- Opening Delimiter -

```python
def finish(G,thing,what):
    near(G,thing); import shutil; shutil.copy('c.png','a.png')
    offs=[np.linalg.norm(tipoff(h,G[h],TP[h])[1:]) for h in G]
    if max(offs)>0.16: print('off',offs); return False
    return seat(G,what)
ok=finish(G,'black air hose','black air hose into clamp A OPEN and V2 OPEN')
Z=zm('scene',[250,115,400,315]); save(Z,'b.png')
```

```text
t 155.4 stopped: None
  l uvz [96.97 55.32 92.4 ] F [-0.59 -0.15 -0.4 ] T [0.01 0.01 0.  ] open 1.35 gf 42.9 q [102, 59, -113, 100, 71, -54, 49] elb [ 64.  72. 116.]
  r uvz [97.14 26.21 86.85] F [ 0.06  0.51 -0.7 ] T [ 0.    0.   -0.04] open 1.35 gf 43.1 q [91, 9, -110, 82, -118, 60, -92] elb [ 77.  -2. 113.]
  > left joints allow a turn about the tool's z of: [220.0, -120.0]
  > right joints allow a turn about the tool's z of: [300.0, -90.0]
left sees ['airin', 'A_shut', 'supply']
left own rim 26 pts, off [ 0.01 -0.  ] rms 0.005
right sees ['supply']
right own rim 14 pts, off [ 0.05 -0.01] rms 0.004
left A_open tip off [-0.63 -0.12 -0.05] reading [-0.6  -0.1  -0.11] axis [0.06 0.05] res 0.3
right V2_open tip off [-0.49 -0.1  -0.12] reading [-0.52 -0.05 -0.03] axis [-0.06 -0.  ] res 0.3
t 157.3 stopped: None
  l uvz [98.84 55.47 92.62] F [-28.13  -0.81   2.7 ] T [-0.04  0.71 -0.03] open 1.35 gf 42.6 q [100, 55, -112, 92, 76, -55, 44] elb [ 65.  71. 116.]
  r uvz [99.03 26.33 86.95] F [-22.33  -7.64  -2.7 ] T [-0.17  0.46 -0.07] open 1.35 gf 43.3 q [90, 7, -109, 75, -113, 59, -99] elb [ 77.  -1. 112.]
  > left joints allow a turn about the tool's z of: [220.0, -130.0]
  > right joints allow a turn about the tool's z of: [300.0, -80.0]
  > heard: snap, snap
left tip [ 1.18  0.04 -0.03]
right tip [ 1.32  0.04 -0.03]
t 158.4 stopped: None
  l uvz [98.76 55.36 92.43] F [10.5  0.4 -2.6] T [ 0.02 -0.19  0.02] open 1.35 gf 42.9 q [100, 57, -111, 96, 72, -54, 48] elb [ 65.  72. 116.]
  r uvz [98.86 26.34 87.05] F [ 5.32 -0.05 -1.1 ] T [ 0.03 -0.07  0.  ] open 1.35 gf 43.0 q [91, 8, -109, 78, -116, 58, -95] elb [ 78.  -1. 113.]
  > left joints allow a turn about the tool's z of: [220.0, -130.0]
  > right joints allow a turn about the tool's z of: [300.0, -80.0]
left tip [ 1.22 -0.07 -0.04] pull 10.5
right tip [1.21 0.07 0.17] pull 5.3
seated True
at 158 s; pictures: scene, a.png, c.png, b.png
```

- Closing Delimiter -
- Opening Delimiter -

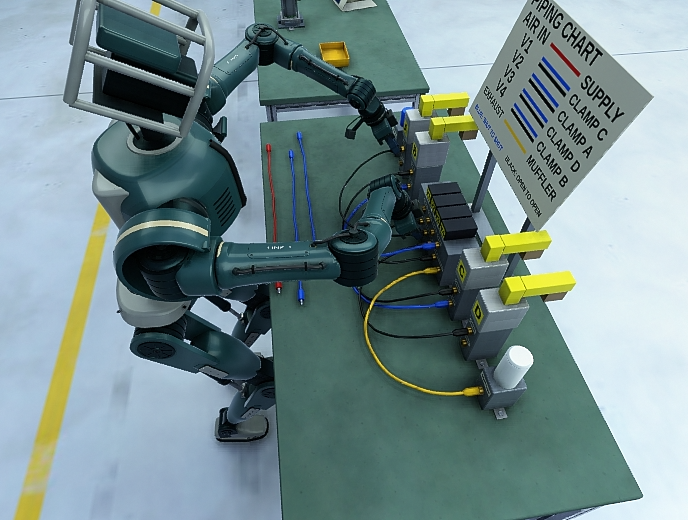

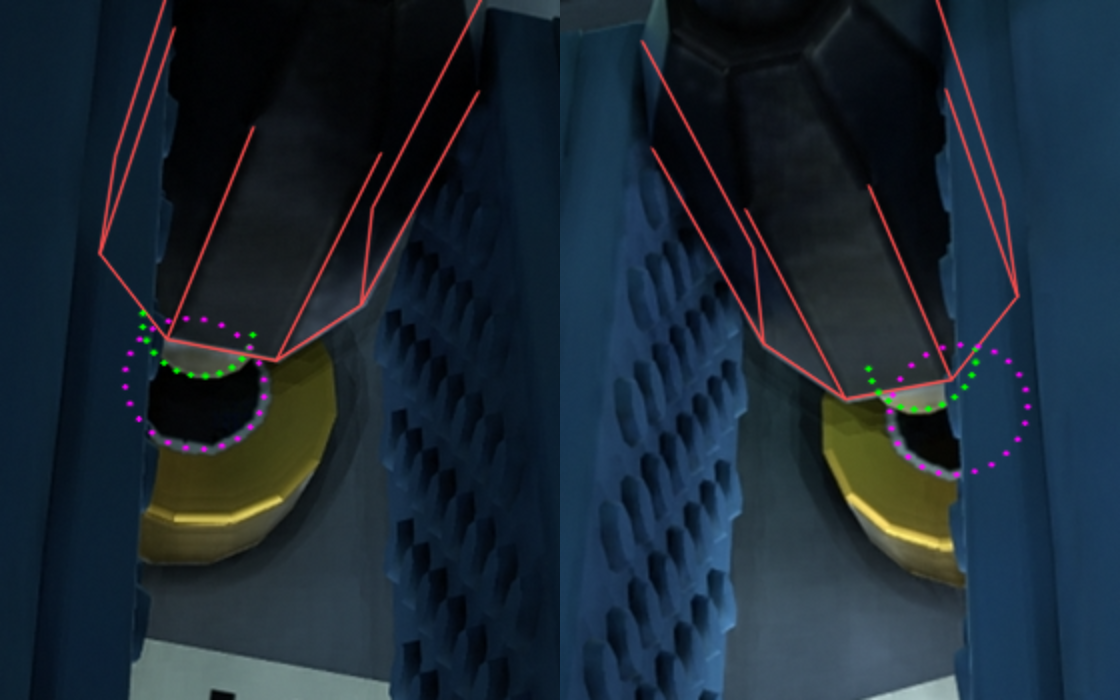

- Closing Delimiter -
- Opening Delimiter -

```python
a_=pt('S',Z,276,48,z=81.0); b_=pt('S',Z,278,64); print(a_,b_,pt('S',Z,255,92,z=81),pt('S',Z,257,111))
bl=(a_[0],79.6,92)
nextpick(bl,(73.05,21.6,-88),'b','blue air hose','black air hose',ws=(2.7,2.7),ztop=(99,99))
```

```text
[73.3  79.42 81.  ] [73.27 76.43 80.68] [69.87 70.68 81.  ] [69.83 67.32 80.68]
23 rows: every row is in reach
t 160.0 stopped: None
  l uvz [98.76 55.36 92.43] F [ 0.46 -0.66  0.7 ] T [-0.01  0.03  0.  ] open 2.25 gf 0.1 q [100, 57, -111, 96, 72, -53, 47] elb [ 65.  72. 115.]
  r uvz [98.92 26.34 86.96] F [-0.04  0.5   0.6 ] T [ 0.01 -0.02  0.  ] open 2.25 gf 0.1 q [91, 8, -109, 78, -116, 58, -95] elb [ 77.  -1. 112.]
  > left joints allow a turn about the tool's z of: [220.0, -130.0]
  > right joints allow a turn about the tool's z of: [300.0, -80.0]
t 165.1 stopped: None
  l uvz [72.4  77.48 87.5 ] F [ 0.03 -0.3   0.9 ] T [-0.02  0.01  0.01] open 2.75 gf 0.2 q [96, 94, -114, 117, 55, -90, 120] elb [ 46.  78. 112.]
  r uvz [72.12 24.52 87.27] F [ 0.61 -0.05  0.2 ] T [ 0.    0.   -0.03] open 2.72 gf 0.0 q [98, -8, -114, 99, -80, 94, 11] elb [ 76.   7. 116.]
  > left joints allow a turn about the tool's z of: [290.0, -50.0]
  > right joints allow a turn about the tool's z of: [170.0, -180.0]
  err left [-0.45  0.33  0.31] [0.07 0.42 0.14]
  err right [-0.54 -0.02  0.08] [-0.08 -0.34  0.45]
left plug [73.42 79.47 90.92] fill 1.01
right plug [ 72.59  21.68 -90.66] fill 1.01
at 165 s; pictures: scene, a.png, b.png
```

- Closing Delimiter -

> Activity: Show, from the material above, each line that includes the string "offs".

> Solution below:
    offs=[np.linalg.norm(tipoff(h,G[h],TP[h])[1:]) for h in G]
    if max(offs)>0.16: print('off',offs); return False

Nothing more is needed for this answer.